The lower profile Sapien XT valve can be delivered through an 18F sheath requiring a 6-mm iliac vessel. The first-generation Sapien valve required a 22F or 24F sheath and a minimum diameter of 7 mm and 8 mm for the 23 mm and 26 mm valves, respectively.

Along with the NovaFlex transfemoral delivery system, the lower profile valve broadens the number of eligible patients, according to the company.

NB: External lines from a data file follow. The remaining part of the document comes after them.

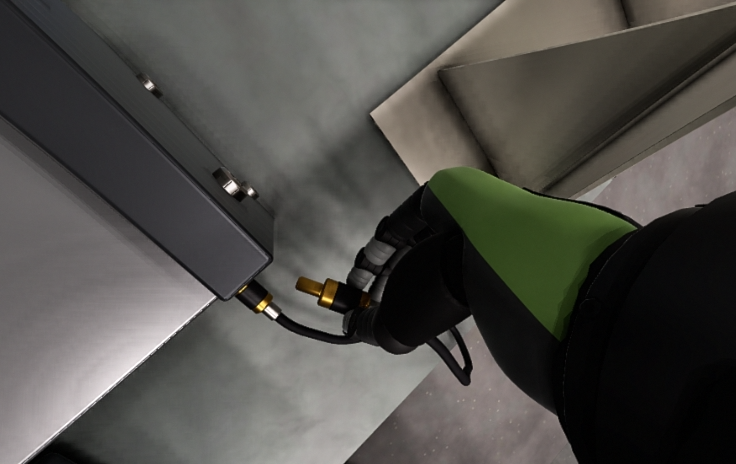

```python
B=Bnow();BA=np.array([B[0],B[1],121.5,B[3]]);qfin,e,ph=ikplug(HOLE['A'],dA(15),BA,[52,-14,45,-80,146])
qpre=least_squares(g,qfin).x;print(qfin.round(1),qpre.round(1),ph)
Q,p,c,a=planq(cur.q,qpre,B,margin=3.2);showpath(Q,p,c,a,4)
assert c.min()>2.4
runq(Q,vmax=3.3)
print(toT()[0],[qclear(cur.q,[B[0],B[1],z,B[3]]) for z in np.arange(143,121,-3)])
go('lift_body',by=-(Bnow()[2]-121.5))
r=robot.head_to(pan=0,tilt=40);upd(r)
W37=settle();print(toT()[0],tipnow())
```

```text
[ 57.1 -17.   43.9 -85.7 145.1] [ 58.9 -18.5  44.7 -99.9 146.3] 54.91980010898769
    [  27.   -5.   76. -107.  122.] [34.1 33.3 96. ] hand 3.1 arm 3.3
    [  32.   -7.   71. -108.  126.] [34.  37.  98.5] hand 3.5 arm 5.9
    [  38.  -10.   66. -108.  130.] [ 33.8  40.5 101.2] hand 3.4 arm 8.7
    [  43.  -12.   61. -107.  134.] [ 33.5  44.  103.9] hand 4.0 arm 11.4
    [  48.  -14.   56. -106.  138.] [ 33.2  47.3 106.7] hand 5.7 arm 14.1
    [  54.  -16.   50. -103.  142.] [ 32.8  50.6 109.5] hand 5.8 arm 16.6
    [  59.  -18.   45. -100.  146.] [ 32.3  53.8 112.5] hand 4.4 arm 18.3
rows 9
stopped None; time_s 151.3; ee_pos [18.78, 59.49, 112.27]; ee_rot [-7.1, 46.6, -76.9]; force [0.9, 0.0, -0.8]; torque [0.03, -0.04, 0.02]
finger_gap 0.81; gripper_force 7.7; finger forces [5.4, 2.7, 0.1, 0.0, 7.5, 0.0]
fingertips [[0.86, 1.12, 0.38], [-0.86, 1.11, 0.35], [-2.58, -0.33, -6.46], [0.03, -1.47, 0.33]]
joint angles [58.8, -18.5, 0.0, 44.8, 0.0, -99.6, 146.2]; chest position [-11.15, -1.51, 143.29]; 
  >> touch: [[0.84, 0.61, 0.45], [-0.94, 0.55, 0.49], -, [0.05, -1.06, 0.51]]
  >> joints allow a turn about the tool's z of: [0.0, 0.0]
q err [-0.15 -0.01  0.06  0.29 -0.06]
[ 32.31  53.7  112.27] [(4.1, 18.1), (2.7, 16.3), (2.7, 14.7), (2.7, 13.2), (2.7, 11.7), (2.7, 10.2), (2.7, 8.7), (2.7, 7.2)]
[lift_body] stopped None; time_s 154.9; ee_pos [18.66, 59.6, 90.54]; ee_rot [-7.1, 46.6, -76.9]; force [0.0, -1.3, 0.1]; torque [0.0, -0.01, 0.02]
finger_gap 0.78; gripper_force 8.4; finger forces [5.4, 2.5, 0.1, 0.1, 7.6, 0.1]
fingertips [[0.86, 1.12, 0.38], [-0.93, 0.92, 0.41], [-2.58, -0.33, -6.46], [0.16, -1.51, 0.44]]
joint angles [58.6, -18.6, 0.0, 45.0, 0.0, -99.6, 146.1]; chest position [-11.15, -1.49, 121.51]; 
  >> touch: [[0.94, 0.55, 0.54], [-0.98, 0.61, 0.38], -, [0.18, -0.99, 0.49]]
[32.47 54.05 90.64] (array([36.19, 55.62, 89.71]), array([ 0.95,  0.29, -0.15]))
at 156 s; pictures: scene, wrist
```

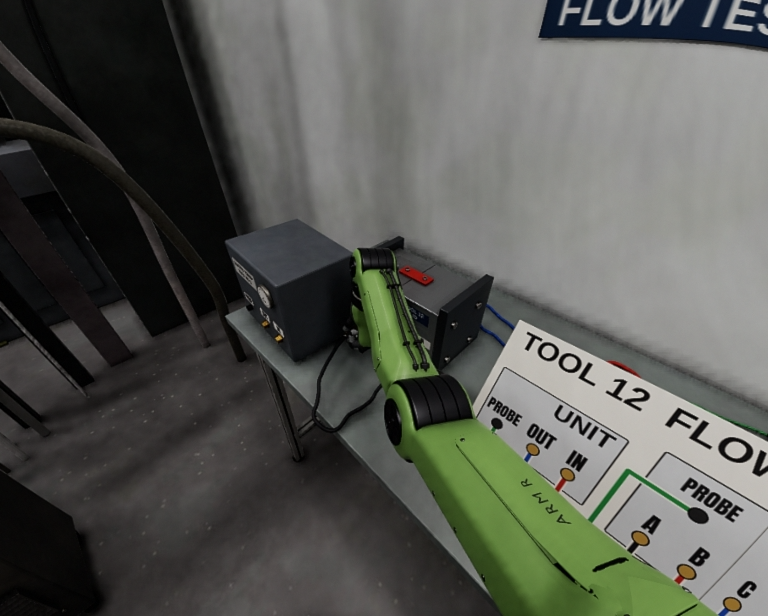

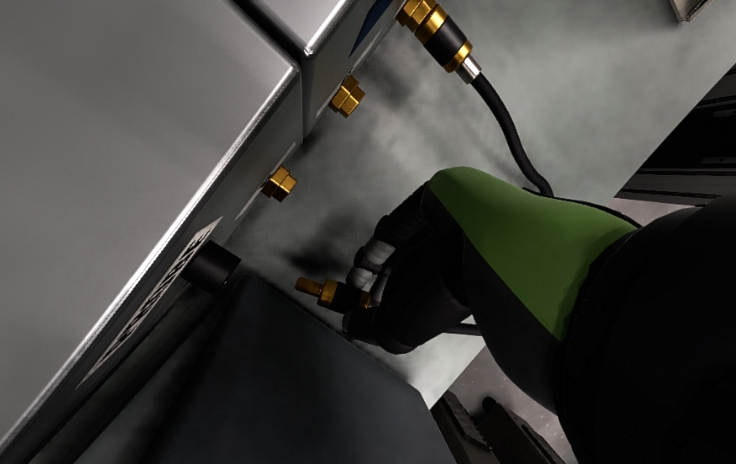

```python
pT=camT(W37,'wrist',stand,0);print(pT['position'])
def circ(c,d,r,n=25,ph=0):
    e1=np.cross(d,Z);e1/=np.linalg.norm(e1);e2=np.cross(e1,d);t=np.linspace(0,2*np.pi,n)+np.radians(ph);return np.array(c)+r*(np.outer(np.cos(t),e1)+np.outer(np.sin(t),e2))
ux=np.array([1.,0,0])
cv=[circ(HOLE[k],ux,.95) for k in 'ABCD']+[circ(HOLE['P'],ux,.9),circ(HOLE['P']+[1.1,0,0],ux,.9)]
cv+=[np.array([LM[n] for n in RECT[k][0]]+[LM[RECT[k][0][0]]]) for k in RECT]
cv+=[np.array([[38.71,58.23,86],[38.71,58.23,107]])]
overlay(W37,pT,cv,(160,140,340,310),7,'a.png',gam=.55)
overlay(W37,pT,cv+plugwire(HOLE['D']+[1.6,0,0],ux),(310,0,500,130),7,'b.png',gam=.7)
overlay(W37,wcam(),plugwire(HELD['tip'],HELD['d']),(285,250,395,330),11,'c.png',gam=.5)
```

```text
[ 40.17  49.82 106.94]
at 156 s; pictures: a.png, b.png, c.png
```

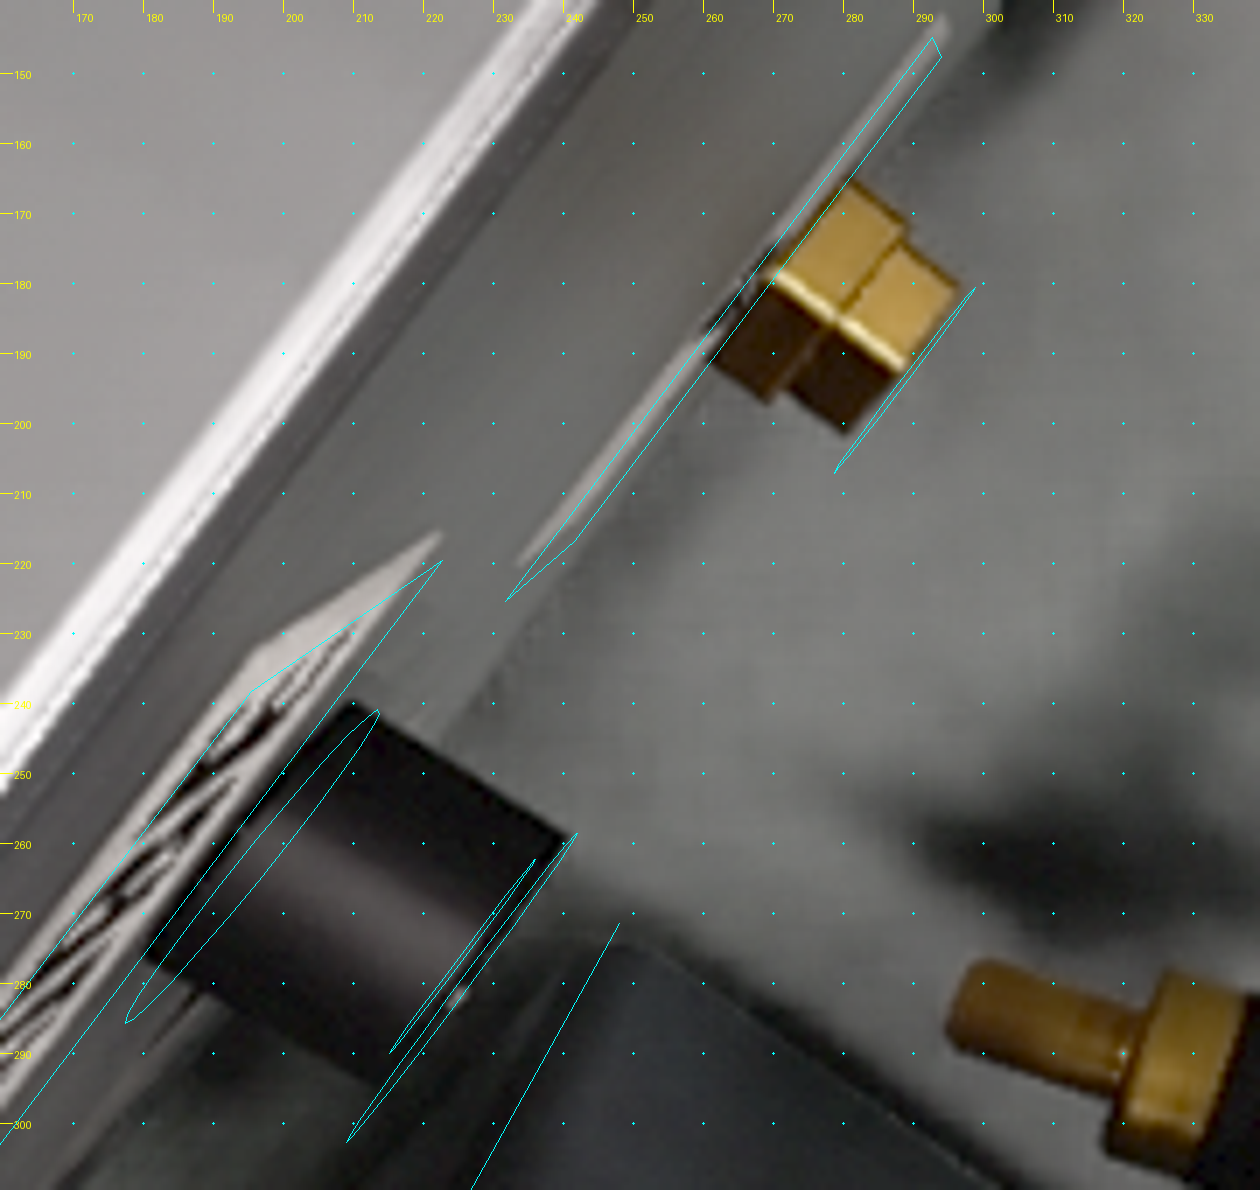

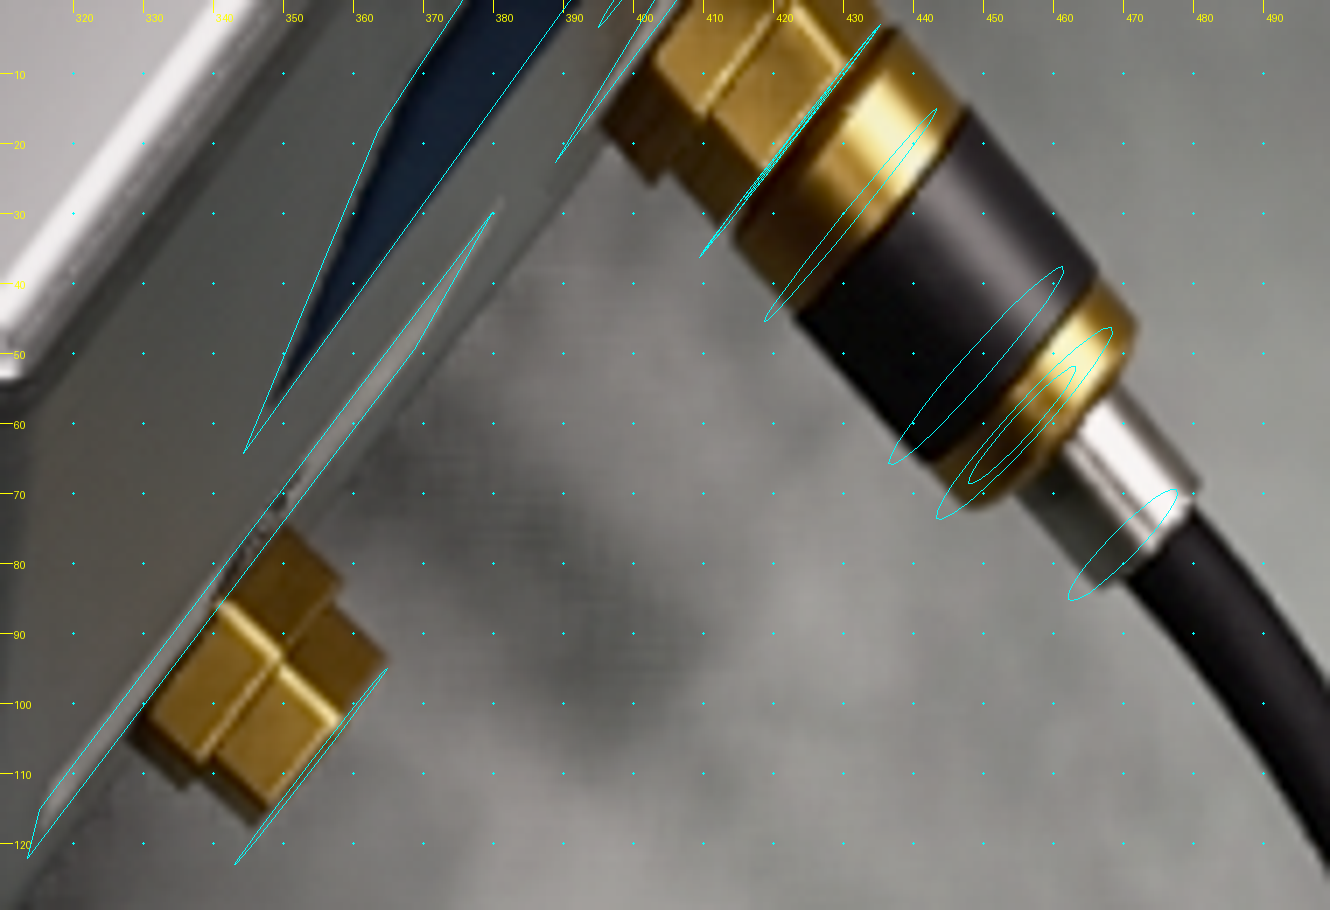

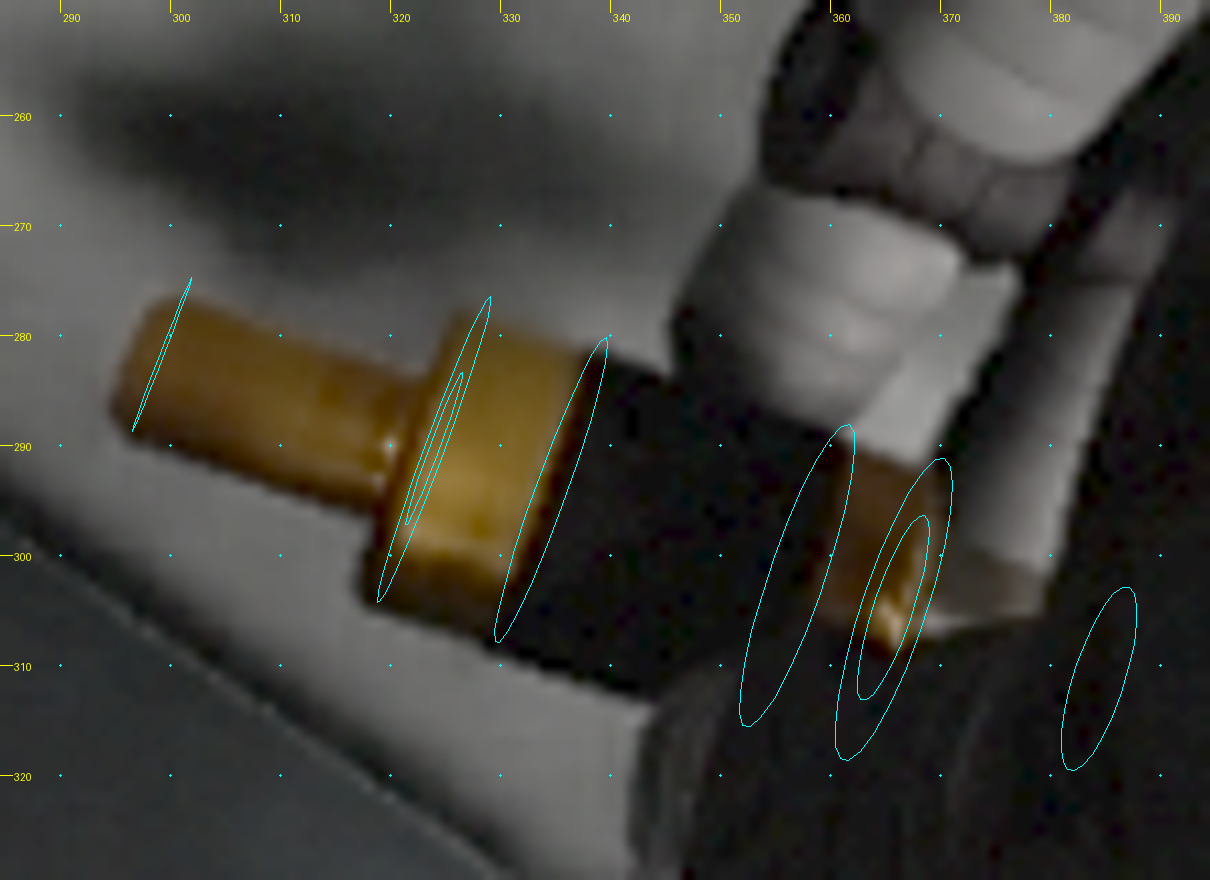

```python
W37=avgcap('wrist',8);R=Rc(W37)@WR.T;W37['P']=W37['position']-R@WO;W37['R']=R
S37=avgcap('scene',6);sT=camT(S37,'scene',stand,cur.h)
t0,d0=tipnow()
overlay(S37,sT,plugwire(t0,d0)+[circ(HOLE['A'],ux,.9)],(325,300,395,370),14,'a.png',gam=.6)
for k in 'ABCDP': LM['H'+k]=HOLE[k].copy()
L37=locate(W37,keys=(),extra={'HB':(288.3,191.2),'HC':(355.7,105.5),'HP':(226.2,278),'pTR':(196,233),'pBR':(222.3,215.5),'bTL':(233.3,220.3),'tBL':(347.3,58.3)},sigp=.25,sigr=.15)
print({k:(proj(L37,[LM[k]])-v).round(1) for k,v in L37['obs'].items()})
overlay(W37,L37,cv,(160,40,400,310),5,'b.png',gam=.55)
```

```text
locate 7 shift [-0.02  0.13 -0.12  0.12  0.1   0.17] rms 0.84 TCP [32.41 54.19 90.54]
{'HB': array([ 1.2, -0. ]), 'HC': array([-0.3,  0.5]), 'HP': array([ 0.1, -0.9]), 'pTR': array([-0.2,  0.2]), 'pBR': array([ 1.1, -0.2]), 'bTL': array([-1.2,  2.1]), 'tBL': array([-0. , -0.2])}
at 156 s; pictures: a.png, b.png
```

The first cohort of PARTNER II will study up to 450 patients with severe, symptomatic aortic stenosis using two-to-one randomization: two Sapien XT delivered tranfemorally versus one standard therapy. The primary endpoint of the trial is a composite of death, major stroke and repeat hospitalization, with secondary endpoints that include valve performance and quality-of-life indicators.

Edwards anticipates a second patient cohort for the trial to compare traditional open-heart surgery with the Sapien XT valve delivered either transfemorally or transapically.

While the Sapien XT is not yet comercially available in the U.S., it received a CE mark for sale in Europe in March.